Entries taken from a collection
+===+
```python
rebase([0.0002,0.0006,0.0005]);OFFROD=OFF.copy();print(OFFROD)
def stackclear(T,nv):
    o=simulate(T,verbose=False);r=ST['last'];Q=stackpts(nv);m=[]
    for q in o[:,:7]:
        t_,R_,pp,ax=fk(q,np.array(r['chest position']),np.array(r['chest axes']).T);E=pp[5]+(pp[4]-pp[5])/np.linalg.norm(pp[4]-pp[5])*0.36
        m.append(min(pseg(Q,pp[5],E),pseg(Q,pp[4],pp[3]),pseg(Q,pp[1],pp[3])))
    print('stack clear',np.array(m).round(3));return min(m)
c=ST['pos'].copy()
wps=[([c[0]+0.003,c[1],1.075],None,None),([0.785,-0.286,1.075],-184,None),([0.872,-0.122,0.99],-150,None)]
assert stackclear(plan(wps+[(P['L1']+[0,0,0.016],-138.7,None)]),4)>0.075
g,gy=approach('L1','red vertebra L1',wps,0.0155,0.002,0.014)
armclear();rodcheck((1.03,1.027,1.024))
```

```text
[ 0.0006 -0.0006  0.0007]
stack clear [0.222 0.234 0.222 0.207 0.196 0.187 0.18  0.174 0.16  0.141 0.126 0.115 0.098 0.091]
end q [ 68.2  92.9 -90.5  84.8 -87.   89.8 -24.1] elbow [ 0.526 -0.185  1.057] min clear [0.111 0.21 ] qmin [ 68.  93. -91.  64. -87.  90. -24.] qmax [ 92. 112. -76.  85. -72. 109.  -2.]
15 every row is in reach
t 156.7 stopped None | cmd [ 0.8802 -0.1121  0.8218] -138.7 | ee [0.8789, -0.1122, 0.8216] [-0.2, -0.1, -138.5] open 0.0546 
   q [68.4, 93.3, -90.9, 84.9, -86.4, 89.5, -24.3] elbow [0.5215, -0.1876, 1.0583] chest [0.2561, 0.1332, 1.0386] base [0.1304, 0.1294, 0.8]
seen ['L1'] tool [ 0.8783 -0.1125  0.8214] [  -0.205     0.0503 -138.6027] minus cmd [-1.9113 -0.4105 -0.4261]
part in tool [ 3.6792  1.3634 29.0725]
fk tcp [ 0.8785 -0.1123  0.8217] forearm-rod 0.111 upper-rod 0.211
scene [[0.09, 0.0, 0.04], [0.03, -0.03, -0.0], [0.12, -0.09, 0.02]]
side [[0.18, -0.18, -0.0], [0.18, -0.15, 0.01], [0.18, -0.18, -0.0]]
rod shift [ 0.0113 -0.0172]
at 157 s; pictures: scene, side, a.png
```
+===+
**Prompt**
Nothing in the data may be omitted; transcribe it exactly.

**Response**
```python
rebase([0.0002,0.0006,0.0005]);OFFROD=OFF.copy();print(OFFROD)
def stackclear(T,nv):
    o=simulate(T,verbose=False);r=ST['last'];Q=stackpts(nv);m=[]
    for q in o[:,:7]:
        t_,R_,pp,ax=fk(q,np.array(r['chest position']),np.array(r['chest axes']).T);E=pp[5]+(pp[4]-pp[5])/np.linalg.norm(pp[4]-pp[5])*0.36
        m.append(min(pseg(Q,pp[5],E),pseg(Q,pp[4],pp[3]),pseg(Q,pp[1],pp[3])))
    print('stack clear',np.array(m).round(3));return min(m)
c=ST['pos'].copy()
wps=[([c[0]+0.003,c[1],1.075],None,None),([0.785,-0.286,1.075],-184,None),([0.872,-0.122,0.99],-150,None)]
assert stackclear(plan(wps+[(P['L1']+[0,0,0.016],-138.7,None)]),4)>0.075
g,gy=approach('L1','red vertebra L1',wps,0.0155,0.002,0.014)
armclear();rodcheck((1.03,1.027,1.024))
```

```text
[ 0.0006 -0.0006  0.0007]
stack clear [0.222 0.234 0.222 0.207 0.196 0.187 0.18  0.174 0.16  0.141 0.126 0.115 0.098 0.091]
end q [ 68.2  92.9 -90.5  84.8 -87.   89.8 -24.1] elbow [ 0.526 -0.185  1.057] min clear [0.111 0.21 ] qmin [ 68.  93. -91.  64. -87.  90. -24.] qmax [ 92. 112. -76.  85. -72. 109.  -2.]
15 every row is in reach
t 156.7 stopped None | cmd [ 0.8802 -0.1121  0.8218] -138.7 | ee [0.8789, -0.1122, 0.8216] [-0.2, -0.1, -138.5] open 0.0546 
   q [68.4, 93.3, -90.9, 84.9, -86.4, 89.5, -24.3] elbow [0.5215, -0.1876, 1.0583] chest [0.2561, 0.1332, 1.0386] base [0.1304, 0.1294, 0.8]
seen ['L1'] tool [ 0.8783 -0.1125  0.8214] [  -0.205     0.0503 -138.6027] minus cmd [-1.9113 -0.4105 -0.4261]
part in tool [ 3.6792  1.3634 29.0725]
fk tcp [ 0.8785 -0.1123  0.8217] forearm-rod 0.111 upper-rod 0.211
scene [[0.09, 0.0, 0.04], [0.03, -0.03, -0.0], [0.12, -0.09, 0.02]]
side [[0.18, -0.18, -0.0], [0.18, -0.15, 0.01], [0.18, -0.18, -0.0]]
rod shift [ 0.0113 -0.0172]
at 157 s; pictures: scene, side, a.png
```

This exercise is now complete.